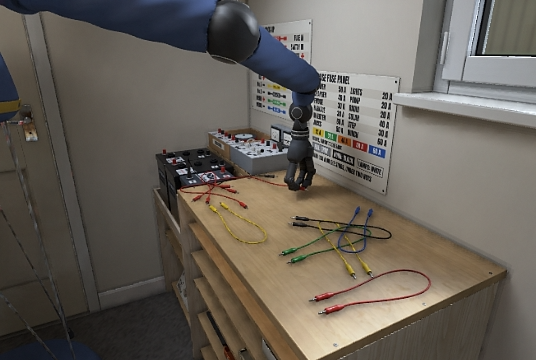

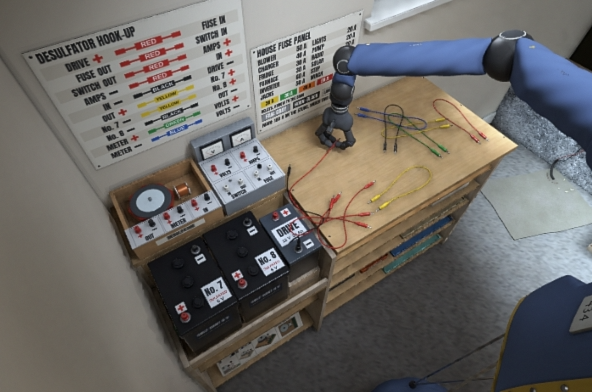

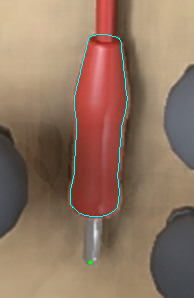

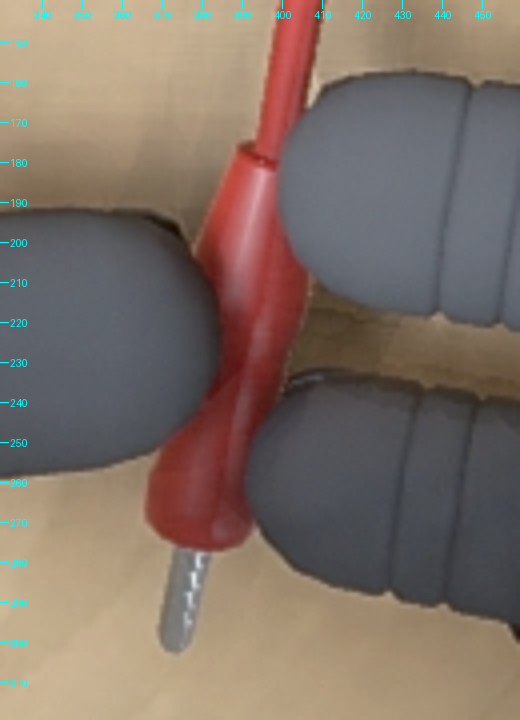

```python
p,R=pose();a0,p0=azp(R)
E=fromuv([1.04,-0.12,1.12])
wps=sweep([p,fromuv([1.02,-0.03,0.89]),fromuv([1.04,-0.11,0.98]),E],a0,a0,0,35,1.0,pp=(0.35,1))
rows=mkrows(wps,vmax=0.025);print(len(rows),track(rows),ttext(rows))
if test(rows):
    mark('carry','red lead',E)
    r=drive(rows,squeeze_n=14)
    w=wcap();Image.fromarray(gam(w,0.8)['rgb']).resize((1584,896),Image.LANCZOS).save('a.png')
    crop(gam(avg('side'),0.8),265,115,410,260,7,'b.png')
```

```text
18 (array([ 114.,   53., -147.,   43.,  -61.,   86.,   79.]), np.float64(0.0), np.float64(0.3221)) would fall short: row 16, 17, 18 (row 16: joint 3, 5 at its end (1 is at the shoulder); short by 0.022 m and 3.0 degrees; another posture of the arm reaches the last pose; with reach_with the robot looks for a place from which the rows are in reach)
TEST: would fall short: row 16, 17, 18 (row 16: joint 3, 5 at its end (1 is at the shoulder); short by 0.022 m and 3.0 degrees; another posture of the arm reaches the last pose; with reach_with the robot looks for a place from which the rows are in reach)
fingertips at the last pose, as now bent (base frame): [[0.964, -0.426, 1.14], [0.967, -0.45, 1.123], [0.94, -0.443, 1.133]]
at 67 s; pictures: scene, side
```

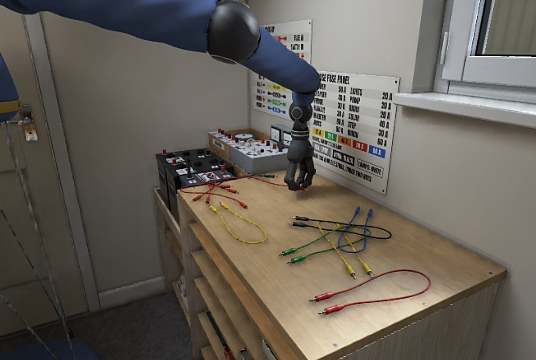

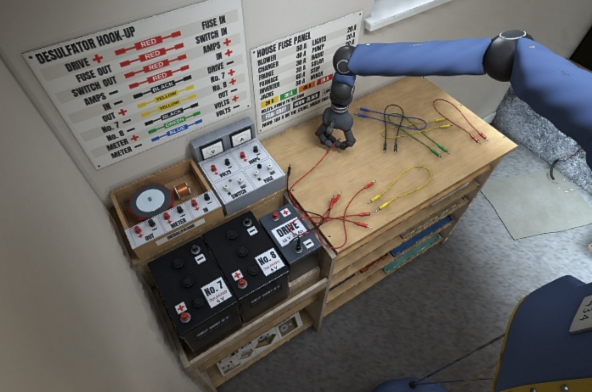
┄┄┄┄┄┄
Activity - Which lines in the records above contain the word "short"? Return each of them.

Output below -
18 (array([ 114.,   53., -147.,   43.,  -61.,   86.,   79.]), np.float64(0.0), np.float64(0.3221)) would fall short: row 16, 17, 18 (row 16: joint 3, 5 at its end (1 is at the shoulder); short by 0.022 m and 3.0 degrees; another posture of the arm reaches the last pose; with reach_with the robot looks for a place from which the rows are in reach)
TEST: would fall short: row 16, 17, 18 (row 16: joint 3, 5 at its end (1 is at the shoulder); short by 0.022 m and 3.0 degrees; another posture of the arm reaches the last pose; with reach_with the robot looks for a place from which the rows are in reach)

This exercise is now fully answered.